The Russian government wants to exempt state media from financial scrutiny to avoid being labeled “foreign agents” because they are not prone to foreign influence.
The proposal comes after Russia labeled the independent news sites Meduza and VTimes “foreign agents,” jeopardizing their futures by discouraging advertisers and levying steep fines for auditing violations.
Russia’s Ministry of Digital Development, Communications and Mass Media submitted a draft bill for discussion Monday requiring only commercial, and not state media, to be subjected to financial audits.
“Attempts to influence Russian information space from the outside with the aim of biased informing and creating a distorted picture of political reality can only take place in relation to commercial media,” it said.

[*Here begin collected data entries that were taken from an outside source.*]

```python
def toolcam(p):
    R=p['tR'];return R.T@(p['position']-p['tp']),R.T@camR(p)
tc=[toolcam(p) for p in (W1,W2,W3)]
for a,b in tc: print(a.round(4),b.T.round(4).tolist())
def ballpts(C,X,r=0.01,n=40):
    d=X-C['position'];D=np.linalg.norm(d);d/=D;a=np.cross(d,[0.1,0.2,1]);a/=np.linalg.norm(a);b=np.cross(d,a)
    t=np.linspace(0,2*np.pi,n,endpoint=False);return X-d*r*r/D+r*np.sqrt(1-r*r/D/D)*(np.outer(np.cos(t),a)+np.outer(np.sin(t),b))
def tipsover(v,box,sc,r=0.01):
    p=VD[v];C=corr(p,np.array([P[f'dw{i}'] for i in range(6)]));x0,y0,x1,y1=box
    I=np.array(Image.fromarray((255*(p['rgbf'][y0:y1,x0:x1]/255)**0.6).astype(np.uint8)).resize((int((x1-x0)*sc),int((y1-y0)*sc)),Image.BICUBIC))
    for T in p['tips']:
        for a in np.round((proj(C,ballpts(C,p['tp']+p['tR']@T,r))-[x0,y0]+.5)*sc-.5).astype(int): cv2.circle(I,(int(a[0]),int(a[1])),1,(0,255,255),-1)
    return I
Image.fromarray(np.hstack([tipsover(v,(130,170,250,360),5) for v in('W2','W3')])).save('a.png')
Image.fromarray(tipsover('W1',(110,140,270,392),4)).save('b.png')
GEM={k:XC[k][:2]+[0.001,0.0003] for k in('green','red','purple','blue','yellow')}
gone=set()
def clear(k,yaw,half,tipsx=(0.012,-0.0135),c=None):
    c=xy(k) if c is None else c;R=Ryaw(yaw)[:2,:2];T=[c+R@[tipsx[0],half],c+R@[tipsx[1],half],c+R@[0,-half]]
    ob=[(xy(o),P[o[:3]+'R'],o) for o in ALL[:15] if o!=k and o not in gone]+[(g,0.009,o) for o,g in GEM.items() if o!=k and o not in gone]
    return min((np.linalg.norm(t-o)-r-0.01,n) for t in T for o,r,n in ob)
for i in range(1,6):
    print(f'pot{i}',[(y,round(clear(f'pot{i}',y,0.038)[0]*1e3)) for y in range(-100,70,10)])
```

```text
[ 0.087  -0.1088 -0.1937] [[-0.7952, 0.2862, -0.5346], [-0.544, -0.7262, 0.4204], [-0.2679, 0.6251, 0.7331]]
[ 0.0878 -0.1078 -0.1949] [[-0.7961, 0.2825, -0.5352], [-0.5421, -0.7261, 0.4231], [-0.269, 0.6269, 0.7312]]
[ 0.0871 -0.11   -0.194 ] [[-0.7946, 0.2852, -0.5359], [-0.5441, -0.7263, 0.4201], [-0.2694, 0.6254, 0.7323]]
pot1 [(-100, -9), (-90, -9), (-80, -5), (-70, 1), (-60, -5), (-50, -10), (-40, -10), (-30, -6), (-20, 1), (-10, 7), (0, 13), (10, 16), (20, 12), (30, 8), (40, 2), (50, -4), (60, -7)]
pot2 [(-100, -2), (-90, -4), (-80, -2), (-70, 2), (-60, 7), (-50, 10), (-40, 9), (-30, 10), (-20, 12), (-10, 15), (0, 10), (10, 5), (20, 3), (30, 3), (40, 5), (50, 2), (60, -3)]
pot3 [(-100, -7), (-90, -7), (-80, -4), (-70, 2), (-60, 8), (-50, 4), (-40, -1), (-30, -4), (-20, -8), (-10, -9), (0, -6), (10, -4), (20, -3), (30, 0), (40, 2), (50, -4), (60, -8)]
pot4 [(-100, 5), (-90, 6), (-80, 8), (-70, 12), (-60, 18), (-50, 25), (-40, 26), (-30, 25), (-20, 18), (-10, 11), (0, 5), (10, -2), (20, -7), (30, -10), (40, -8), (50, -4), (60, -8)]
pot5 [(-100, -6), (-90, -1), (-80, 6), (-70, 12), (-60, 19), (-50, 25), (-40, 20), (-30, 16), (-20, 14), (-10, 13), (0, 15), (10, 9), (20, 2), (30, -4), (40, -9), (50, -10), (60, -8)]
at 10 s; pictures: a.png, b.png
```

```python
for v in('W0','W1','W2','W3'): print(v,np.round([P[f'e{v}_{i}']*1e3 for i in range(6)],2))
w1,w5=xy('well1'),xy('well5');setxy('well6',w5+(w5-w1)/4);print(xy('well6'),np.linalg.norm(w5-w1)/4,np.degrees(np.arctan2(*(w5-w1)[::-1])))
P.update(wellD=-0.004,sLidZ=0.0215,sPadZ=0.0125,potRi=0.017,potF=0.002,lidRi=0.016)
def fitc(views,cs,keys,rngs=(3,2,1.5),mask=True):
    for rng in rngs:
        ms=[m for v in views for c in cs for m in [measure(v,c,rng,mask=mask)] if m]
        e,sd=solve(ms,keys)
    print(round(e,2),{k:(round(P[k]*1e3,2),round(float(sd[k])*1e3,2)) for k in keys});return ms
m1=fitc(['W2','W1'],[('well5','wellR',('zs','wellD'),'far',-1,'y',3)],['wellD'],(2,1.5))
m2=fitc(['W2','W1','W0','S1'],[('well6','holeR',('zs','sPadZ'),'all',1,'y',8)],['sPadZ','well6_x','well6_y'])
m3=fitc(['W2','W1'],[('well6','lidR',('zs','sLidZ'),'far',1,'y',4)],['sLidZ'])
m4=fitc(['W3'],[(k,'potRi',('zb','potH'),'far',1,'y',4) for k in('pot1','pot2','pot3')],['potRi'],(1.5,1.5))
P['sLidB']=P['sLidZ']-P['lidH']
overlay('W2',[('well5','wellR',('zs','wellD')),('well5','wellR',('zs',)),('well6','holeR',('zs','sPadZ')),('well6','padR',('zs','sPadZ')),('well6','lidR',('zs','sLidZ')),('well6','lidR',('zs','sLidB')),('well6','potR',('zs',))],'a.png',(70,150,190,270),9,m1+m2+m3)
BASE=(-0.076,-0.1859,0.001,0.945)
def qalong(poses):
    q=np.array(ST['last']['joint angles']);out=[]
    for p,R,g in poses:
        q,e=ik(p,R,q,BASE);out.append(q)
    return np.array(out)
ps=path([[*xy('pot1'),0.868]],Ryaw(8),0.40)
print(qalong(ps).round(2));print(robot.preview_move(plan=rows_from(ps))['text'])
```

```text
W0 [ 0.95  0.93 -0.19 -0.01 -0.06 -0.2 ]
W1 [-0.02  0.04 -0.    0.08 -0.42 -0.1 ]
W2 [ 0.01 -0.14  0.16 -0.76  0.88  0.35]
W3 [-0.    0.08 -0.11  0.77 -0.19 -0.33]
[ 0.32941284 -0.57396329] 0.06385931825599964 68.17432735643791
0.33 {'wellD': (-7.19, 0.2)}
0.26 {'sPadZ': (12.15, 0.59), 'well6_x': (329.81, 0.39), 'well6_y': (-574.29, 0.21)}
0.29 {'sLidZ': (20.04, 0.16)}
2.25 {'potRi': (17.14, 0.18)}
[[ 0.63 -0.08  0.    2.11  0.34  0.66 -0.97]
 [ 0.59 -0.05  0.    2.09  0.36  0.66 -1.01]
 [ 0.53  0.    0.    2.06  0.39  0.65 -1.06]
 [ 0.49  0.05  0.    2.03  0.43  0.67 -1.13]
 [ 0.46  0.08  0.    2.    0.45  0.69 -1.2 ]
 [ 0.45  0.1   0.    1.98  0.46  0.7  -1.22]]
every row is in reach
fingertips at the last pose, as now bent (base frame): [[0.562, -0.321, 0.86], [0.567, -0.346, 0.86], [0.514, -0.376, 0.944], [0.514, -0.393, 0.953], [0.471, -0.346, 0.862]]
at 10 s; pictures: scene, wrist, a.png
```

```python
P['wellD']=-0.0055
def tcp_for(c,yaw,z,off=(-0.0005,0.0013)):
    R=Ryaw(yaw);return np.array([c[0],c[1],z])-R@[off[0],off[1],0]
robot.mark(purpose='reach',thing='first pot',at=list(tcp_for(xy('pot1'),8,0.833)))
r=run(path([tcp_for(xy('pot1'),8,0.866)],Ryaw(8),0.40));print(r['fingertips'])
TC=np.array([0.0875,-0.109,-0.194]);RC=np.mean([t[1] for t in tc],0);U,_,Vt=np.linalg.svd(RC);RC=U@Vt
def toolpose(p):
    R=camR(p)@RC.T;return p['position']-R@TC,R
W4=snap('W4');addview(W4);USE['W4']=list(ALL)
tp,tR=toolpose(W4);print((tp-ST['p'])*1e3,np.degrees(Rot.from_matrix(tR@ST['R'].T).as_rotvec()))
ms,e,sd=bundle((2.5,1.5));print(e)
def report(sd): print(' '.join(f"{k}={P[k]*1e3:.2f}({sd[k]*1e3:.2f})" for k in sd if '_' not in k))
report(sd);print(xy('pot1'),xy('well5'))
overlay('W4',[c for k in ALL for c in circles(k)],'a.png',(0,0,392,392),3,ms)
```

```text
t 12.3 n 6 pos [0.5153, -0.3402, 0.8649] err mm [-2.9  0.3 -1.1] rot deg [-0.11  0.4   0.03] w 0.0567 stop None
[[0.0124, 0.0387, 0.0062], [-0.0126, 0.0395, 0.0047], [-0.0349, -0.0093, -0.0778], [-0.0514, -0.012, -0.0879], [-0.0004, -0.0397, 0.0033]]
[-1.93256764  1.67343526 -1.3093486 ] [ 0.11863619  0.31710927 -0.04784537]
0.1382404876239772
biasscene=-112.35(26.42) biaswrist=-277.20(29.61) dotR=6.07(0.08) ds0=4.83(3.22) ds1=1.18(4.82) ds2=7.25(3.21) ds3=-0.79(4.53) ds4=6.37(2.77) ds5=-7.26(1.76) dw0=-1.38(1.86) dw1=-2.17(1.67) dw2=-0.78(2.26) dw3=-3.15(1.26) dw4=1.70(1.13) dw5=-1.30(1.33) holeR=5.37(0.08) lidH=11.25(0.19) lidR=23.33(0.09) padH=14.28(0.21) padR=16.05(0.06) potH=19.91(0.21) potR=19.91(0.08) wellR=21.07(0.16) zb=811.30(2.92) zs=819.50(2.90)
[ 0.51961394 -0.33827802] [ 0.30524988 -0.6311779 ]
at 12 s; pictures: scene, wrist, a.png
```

State media, the ministry added, “are of strategic importance for ensuring the defense and security of the state [and] are aimed at achieving state, social and other public interests.”
Public debate of the proposed bill is scheduled by June 7 before it is submitted to parliament.
Current law requires every Russian media outlet to report on foreign funding once every three months to alert consumers about “foreign-funded materials that endanger the interests of Russian society.”
Russian law allows any individual or group that receives any amount from abroad to be labeled a “foreign agent.”
Labeled individuals and groups are required to report their activities and finances in rigorous audits and face steep fines for violations. Other media outlets are also required to clearly label the designated entities as “foreign agents” and face fines if they don’t.
Rights groups and Western institutions have criticized Russia’s “foreign agent” law for stifling free speech and independent media.